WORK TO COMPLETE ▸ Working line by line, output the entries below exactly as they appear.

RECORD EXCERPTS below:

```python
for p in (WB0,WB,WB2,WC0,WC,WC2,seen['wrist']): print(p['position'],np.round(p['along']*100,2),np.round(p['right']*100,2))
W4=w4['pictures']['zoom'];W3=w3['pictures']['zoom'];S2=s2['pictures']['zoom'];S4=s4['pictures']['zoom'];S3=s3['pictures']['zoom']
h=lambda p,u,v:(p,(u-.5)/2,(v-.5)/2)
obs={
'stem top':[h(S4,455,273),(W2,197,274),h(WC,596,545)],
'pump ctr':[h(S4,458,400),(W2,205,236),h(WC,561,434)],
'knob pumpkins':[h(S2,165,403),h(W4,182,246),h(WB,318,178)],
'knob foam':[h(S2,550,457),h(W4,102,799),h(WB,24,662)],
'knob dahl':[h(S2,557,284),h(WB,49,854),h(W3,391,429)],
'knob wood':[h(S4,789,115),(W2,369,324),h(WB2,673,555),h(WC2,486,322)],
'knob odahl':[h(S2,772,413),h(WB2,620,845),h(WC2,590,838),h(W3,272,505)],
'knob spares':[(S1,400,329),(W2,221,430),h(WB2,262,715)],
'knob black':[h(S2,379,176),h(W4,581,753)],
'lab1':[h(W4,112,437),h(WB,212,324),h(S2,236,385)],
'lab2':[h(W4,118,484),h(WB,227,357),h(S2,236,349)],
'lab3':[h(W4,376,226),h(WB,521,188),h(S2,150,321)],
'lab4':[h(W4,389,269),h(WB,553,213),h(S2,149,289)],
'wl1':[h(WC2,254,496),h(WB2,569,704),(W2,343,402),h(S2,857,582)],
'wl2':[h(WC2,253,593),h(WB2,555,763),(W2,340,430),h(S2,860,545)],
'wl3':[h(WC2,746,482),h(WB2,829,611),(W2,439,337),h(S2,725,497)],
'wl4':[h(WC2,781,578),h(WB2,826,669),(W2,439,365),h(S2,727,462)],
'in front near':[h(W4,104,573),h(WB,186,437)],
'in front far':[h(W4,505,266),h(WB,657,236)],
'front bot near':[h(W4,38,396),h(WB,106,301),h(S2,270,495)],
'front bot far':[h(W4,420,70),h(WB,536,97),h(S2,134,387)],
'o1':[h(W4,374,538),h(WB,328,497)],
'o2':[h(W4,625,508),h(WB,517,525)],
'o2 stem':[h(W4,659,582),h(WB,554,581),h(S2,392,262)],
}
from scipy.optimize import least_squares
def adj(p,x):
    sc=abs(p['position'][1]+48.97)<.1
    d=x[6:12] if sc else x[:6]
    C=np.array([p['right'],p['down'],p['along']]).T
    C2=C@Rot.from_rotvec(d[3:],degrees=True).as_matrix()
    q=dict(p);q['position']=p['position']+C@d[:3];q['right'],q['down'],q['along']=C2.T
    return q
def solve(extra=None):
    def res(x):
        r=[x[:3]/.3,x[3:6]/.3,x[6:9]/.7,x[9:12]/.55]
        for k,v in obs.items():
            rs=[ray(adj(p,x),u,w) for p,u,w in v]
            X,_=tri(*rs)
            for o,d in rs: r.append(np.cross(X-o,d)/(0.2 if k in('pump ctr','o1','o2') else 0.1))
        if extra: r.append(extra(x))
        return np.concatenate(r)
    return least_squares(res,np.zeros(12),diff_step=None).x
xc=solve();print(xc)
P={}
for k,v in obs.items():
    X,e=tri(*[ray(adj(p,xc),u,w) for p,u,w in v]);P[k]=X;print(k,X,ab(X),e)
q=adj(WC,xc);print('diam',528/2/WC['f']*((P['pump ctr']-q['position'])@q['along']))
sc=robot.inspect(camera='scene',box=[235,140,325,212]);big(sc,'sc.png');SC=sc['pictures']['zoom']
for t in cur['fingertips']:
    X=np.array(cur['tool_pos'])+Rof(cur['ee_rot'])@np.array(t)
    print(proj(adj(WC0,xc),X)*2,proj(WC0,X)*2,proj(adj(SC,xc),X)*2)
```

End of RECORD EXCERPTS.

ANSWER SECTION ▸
```python
for p in (WB0,WB,WB2,WC0,WC,WC2,seen['wrist']): print(p['position'],np.round(p['along']*100,2),np.round(p['right']*100,2))
W4=w4['pictures']['zoom'];W3=w3['pictures']['zoom'];S2=s2['pictures']['zoom'];S4=s4['pictures']['zoom'];S3=s3['pictures']['zoom']
h=lambda p,u,v:(p,(u-.5)/2,(v-.5)/2)
obs={
'stem top':[h(S4,455,273),(W2,197,274),h(WC,596,545)],
'pump ctr':[h(S4,458,400),(W2,205,236),h(WC,561,434)],
'knob pumpkins':[h(S2,165,403),h(W4,182,246),h(WB,318,178)],
'knob foam':[h(S2,550,457),h(W4,102,799),h(WB,24,662)],
'knob dahl':[h(S2,557,284),h(WB,49,854),h(W3,391,429)],
'knob wood':[h(S4,789,115),(W2,369,324),h(WB2,673,555),h(WC2,486,322)],
'knob odahl':[h(S2,772,413),h(WB2,620,845),h(WC2,590,838),h(W3,272,505)],
'knob spares':[(S1,400,329),(W2,221,430),h(WB2,262,715)],
'knob black':[h(S2,379,176),h(W4,581,753)],
'lab1':[h(W4,112,437),h(WB,212,324),h(S2,236,385)],
'lab2':[h(W4,118,484),h(WB,227,357),h(S2,236,349)],
'lab3':[h(W4,376,226),h(WB,521,188),h(S2,150,321)],
'lab4':[h(W4,389,269),h(WB,553,213),h(S2,149,289)],
'wl1':[h(WC2,254,496),h(WB2,569,704),(W2,343,402),h(S2,857,582)],
'wl2':[h(WC2,253,593),h(WB2,555,763),(W2,340,430),h(S2,860,545)],
'wl3':[h(WC2,746,482),h(WB2,829,611),(W2,439,337),h(S2,725,497)],
'wl4':[h(WC2,781,578),h(WB2,826,669),(W2,439,365),h(S2,727,462)],
'in front near':[h(W4,104,573),h(WB,186,437)],
'in front far':[h(W4,505,266),h(WB,657,236)],
'front bot near':[h(W4,38,396),h(WB,106,301),h(S2,270,495)],
'front bot far':[h(W4,420,70),h(WB,536,97),h(S2,134,387)],
'o1':[h(W4,374,538),h(WB,328,497)],
'o2':[h(W4,625,508),h(WB,517,525)],
'o2 stem':[h(W4,659,582),h(WB,554,581),h(S2,392,262)],
}
from scipy.optimize import least_squares
def adj(p,x):
    sc=abs(p['position'][1]+48.97)<.1
    d=x[6:12] if sc else x[:6]
    C=np.array([p['right'],p['down'],p['along']]).T
    C2=C@Rot.from_rotvec(d[3:],degrees=True).as_matrix()
    q=dict(p);q['position']=p['position']+C@d[:3];q['right'],q['down'],q['along']=C2.T
    return q
def solve(extra=None):
    def res(x):
        r=[x[:3]/.3,x[3:6]/.3,x[6:9]/.7,x[9:12]/.55]
        for k,v in obs.items():
            rs=[ray(adj(p,x),u,w) for p,u,w in v]
            X,_=tri(*rs)
            for o,d in rs: r.append(np.cross(X-o,d)/(0.2 if k in('pump ctr','o1','o2') else 0.1))
        if extra: r.append(extra(x))
        return np.concatenate(r)
    return least_squares(res,np.zeros(12),diff_step=None).x
xc=solve();print(xc)
P={}
for k,v in obs.items():
    X,e=tri(*[ray(adj(p,xc),u,w) for p,u,w in v]);P[k]=X;print(k,X,ab(X),e)
q=adj(WC,xc);print('diam',528/2/WC['f']*((P['pump ctr']-q['position'])@q['along']))
sc=robot.inspect(camera='scene',box=[235,140,325,212]);big(sc,'sc.png');SC=sc['pictures']['zoom']
for t in cur['fingertips']:
    X=np.array(cur['tool_pos'])+Rof(cur['ee_rot'])@np.array(t)
    print(proj(adj(WC0,xc),X)*2,proj(WC0,X)*2,proj(adj(SC,xc),X)*2)
```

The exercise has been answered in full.